Sometimes my best ideas come out of pure desperation. Last week, I went out to a fabulous dinner at Orinoco in Brookline Village. The restaurant serves delectable Venezuelan dishes that range from simple arepas and empanadas to slow-braised beef loin and an amazing heart of palms salad. I ordered the Pollo Adobo, a chicken slow-roasted in spices and oregano oil served with gnocchi-like dumplings in a truffle cream sauce. Absolutely incredible. In an uncharacteristic bout of foresight, I decided to wrap half my dinner up to take home.

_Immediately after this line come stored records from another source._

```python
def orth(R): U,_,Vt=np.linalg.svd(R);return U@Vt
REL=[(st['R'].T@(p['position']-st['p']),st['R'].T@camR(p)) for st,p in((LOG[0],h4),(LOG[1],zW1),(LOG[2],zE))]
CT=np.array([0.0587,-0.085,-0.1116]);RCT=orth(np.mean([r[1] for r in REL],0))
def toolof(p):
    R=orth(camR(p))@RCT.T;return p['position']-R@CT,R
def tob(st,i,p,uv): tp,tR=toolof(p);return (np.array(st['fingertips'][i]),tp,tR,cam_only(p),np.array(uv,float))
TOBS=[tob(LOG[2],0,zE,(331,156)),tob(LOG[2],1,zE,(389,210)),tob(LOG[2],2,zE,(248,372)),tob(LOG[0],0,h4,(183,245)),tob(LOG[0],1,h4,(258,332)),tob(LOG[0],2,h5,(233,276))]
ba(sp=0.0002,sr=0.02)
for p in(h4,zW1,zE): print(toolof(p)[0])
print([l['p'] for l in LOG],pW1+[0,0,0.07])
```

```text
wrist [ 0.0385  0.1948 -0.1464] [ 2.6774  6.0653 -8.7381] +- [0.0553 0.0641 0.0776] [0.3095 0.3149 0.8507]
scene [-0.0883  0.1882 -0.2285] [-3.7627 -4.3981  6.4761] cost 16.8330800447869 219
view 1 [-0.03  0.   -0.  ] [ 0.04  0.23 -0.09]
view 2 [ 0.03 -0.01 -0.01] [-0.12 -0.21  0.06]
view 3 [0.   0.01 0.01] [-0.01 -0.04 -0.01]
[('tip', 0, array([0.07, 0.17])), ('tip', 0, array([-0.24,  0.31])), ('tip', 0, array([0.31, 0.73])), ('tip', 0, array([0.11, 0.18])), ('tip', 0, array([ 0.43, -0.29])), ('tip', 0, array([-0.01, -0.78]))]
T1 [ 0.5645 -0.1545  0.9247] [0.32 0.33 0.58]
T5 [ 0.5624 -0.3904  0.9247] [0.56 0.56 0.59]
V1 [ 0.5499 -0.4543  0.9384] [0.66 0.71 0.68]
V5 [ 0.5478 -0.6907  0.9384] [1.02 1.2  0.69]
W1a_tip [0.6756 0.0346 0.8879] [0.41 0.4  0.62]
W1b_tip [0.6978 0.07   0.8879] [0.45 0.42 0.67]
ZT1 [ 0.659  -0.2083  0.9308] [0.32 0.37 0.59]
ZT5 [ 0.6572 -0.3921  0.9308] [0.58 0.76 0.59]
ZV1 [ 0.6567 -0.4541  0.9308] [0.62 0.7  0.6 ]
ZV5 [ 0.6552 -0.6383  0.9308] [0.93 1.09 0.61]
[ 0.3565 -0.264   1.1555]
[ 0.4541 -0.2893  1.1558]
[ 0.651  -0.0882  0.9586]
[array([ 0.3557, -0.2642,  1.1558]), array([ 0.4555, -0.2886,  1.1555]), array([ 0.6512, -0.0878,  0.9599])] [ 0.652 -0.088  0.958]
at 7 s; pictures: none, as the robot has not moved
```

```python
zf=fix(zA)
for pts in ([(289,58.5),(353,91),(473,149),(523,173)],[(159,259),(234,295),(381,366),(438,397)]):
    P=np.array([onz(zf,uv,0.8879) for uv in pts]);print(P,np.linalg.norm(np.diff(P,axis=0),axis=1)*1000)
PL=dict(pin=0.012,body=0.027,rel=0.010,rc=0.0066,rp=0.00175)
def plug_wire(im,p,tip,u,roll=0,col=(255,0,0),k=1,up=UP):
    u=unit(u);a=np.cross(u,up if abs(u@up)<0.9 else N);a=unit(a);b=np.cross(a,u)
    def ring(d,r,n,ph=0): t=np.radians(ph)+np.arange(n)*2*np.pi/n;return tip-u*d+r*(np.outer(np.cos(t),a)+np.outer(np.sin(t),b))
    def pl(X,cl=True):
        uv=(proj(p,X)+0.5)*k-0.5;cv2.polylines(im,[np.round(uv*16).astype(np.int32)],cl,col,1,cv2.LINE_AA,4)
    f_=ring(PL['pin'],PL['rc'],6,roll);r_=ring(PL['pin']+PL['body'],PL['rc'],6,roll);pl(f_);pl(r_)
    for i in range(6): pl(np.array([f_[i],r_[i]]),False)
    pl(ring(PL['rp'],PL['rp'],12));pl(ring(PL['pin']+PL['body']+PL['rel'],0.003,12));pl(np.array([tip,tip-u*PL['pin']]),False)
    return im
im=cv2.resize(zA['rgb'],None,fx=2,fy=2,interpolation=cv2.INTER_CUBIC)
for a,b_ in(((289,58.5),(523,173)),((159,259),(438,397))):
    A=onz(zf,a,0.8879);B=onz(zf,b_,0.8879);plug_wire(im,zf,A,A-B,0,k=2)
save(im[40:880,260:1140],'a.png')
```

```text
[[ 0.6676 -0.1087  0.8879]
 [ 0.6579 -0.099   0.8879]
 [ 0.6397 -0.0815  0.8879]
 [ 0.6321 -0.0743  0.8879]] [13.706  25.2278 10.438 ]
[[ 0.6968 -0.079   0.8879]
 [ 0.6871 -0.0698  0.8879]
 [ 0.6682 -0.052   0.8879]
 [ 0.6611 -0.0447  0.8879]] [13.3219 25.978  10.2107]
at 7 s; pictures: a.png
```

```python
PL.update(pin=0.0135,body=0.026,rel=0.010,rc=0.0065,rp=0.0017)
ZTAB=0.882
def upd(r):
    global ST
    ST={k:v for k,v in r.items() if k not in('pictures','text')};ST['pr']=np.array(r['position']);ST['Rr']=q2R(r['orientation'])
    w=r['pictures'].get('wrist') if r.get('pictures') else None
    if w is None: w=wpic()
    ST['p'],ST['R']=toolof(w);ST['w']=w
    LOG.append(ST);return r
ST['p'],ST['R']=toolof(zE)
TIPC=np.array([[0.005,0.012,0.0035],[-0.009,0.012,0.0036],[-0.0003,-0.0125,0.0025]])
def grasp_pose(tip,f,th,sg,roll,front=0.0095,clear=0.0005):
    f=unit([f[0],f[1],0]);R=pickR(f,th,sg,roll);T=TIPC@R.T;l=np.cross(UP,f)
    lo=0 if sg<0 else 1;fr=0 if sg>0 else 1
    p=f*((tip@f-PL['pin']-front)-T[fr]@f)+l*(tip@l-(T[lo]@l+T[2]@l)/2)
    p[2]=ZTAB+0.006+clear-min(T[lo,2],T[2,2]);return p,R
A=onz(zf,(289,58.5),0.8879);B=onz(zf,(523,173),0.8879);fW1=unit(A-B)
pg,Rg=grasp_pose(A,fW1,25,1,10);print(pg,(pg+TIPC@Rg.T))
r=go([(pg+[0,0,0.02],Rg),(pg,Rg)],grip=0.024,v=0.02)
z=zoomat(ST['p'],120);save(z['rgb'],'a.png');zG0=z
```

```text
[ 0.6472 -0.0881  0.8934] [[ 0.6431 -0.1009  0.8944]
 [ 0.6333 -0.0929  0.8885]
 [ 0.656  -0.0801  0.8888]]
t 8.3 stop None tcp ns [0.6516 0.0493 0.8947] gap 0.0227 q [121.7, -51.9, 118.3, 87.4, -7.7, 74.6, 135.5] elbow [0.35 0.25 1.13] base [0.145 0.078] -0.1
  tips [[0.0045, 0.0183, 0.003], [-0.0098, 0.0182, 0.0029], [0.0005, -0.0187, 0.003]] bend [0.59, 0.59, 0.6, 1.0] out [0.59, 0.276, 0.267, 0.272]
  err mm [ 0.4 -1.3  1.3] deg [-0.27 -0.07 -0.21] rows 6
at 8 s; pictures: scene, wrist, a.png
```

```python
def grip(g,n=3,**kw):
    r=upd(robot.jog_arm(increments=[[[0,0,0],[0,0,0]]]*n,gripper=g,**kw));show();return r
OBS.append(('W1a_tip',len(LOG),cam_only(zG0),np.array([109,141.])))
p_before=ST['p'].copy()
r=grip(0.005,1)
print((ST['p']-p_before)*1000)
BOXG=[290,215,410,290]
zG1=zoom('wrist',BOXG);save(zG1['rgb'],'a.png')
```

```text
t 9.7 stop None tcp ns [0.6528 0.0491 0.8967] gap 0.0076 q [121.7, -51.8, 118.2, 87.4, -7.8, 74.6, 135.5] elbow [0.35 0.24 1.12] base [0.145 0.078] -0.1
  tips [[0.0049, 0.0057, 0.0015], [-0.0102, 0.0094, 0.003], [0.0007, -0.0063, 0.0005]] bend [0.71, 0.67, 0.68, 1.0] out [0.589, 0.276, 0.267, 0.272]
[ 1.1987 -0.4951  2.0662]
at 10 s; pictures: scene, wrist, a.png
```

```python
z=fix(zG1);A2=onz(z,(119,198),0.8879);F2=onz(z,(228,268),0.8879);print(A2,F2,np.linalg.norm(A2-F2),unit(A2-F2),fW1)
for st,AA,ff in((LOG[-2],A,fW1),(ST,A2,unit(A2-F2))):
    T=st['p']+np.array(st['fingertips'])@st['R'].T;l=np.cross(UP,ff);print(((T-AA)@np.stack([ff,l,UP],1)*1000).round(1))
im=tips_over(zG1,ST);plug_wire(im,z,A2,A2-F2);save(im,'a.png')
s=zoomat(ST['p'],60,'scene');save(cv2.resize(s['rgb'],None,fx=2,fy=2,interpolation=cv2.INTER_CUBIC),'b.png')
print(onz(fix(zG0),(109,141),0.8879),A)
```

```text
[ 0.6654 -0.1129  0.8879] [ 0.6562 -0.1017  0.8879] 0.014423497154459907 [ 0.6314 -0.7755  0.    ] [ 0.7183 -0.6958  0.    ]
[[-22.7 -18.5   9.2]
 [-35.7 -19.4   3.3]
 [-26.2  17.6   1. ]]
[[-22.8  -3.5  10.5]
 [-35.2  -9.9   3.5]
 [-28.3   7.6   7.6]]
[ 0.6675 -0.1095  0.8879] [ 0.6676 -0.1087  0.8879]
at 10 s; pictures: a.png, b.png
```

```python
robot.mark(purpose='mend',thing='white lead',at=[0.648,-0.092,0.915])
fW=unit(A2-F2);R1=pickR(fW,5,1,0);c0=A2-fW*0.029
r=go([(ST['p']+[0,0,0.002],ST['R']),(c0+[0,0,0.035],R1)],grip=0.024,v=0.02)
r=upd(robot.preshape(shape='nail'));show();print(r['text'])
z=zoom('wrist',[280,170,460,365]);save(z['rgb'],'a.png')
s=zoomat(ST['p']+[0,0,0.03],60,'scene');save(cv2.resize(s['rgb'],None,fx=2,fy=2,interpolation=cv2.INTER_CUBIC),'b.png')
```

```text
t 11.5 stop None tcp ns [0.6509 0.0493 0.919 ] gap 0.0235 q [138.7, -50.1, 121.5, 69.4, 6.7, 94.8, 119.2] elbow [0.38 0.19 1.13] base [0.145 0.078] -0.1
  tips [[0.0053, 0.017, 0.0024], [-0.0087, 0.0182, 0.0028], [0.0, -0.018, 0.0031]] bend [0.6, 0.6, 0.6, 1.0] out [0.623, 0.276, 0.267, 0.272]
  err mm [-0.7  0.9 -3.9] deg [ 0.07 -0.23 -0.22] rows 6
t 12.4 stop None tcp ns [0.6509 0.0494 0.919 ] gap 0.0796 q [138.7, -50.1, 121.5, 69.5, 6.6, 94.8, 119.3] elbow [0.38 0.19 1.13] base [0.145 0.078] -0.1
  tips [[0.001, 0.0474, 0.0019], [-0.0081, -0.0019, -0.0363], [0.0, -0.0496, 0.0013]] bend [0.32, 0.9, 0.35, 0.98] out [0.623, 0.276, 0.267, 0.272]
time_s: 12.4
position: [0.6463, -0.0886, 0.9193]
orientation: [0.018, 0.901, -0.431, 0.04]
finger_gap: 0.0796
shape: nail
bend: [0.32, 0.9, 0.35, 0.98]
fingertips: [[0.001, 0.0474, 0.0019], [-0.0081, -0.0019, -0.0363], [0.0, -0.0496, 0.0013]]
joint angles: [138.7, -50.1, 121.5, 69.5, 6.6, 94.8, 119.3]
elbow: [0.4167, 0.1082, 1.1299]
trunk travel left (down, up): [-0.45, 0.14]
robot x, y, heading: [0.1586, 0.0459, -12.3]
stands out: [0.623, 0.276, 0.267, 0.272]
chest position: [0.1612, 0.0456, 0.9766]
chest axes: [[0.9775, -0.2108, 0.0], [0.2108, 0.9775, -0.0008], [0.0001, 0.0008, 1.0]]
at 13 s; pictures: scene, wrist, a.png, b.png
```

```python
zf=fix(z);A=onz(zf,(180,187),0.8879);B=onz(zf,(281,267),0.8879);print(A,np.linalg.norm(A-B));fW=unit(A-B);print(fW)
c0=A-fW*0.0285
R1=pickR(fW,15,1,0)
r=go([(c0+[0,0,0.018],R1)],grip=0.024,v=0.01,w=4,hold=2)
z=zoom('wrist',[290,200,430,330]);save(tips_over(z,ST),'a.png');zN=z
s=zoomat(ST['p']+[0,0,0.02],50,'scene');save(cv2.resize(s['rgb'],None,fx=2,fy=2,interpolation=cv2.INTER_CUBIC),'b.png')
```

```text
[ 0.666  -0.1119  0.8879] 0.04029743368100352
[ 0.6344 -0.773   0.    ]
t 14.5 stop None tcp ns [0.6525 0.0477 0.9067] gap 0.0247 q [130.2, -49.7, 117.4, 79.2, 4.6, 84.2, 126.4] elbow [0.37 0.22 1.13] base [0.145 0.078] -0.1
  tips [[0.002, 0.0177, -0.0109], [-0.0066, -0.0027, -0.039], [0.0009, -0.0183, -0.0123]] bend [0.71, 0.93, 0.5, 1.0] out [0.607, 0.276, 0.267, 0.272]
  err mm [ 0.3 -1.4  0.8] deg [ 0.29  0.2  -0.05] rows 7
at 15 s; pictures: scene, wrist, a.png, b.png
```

Lo and behold, Friday night I arrived home late from work, exhausted. Completely lacking the energy to grocery shop, I found the to-go container full of chicken. After a brief victory dance, I then plowed around in the fridge trying to figure out what to pair with it. And this is what I came up with:
Chicken, Peach, and Romaine Salad in an Ahi Pepper Vinaigrette:
For the salad…
One roasted chicken breast (make your own Oregano Chicken)
One medium peach
2 cups romaine lettuce
1/2 bell pepper (I used 1/4 red and 1/4 orange)
1/2 cup grape tomatoes
1/2 cup white mushrooms
1/4 vidalia onion
Olive oil
Salt and pepper to taste
For the vinaigrette…
2 tbsp extra virgin olive oil
3 tbsp red wine vinegar
1/2 tsp ahi pepper puree
1/4 tsp dijon mustard
Salt and pepper to taste
Shred the chicken and mix up the vinaigrette. In a frying pan, add a little bit of olive oil and saute chopped onion and mushrooms. Place on salad when caramelized. Chop remaining veggies and peach, put the salad together and serve. Add crumbled feta on top, if you so choose. Serve with bread and cheese (like I did!) if you ultimately decide to leave out the feta.